THE INEXHAUSTIBLES
By MICHAEL PERKINS
“A ROSE IS A ROSE IS A ROSE“, wrote Gertrude Stein, asserting that a thing is merely itself, and nothing else. It’s a classic quote, but a sentiment which is belied by any kind of interpretative art. For the painter, the poet, the photographer, or the sculpturer, the physical limits of an object are merely the jumping-off point to one’s personal way of depicting or describing. Certainly, in one sense, a rose is “merely” a rose. However, in the hands of an artist, it is always, potentially, on its way to being everything else.
Photographers instinctively know that they are not mere recorders of “reality”, that, in their hands, subjects are exaggerated, emphasized, abstracted. We make images of roses, certainly, but also the rose-pluses, the rose-minuses, the rose absurd, the rose imagined. This ability to tailor the showing of things to our ever-evolving sense of their meaning to us allows us to approach even the most over-documented things with fresh eyes.
It may be that nearly everyone with a camera who’s walked the streets of Paris has, somewhere in their portfolio, a shot of the Eiffel tower. In some ways, the challenge of trying to say anything new about what we might consider an “exhausted” subject is irresistible: we sort of dare ourselves to do a fresh take on it. The thing is, our depiction of these celebrated places, once we have trained our eyes, is actually unbound, or inexhaustible. It is only how well we have developed the muscles of our imagination that determines how many gazillions of personal Eiffels can exist.
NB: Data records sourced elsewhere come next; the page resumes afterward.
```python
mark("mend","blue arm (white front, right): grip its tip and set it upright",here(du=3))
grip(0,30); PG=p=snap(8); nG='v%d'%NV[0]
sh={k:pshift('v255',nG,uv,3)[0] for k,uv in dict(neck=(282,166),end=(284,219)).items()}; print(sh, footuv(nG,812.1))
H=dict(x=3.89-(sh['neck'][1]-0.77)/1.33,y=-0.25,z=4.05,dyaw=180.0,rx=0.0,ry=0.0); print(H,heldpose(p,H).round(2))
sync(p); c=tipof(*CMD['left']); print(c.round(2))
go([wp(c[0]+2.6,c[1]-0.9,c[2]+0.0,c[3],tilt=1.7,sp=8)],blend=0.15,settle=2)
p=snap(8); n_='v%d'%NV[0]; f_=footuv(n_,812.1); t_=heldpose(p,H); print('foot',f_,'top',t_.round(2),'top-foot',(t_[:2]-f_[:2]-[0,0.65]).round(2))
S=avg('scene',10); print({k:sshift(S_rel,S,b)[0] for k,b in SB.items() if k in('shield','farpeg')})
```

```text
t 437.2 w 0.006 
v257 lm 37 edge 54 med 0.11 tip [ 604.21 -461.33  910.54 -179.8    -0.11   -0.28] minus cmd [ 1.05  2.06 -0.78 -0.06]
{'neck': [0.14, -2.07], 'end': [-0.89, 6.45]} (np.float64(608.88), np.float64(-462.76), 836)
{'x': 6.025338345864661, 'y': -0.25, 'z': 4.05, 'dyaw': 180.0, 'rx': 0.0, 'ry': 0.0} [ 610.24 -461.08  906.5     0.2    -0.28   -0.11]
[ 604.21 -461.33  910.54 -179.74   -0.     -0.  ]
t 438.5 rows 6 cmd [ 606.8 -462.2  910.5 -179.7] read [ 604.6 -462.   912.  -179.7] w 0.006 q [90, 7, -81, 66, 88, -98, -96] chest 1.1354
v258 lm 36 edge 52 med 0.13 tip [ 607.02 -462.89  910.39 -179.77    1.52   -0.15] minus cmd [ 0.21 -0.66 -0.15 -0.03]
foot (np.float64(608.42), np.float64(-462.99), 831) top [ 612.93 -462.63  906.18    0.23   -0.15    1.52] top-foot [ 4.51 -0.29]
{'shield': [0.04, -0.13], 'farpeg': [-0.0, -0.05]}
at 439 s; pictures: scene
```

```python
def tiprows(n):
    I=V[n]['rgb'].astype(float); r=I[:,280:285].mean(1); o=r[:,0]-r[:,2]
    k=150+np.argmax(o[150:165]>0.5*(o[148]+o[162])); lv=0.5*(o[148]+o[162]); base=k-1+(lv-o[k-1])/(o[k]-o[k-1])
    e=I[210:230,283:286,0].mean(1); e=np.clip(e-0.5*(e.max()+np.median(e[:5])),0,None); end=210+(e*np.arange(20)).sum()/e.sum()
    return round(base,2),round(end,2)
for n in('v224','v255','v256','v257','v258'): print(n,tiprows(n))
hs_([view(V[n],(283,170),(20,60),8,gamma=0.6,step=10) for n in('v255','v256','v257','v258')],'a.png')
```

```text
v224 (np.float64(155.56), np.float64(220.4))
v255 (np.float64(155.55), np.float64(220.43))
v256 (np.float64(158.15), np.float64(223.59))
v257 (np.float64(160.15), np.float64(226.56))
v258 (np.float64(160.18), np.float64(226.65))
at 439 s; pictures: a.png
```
The image here of a small selected vista from within the sixteen-story layout (2500 steps, 154 flights of stairs, 80 separate landings) of New York City’s Vessel shows, if nothing else, that there can never truly be a “typical” view of the structure. The visual story changes every few feet or so, depending on where you are standing, and even multiple frames taken from the same vantage point just minutes apart from each other will yield vastly different results, since light, color and the arrangement of visitors is not static. This is great news for anyone who might doubt that they could make a personal picture of something so overwhelmingly public or famous. My point is that you can’t not produce something personal of it, because, for photographic purposes, not only this object, but nearly everything, is inexhaustible.
It’s not that the many millions of images taken of a famous place over time may not seem remarkably consistent, in that they almost replicate each other. It’s that such a result is not predestined, any more than any other photograph we attempt is. Change something in the eye of the beholder, and you may discover that even the eternal rose is, well, something other than a rose. Sometimes.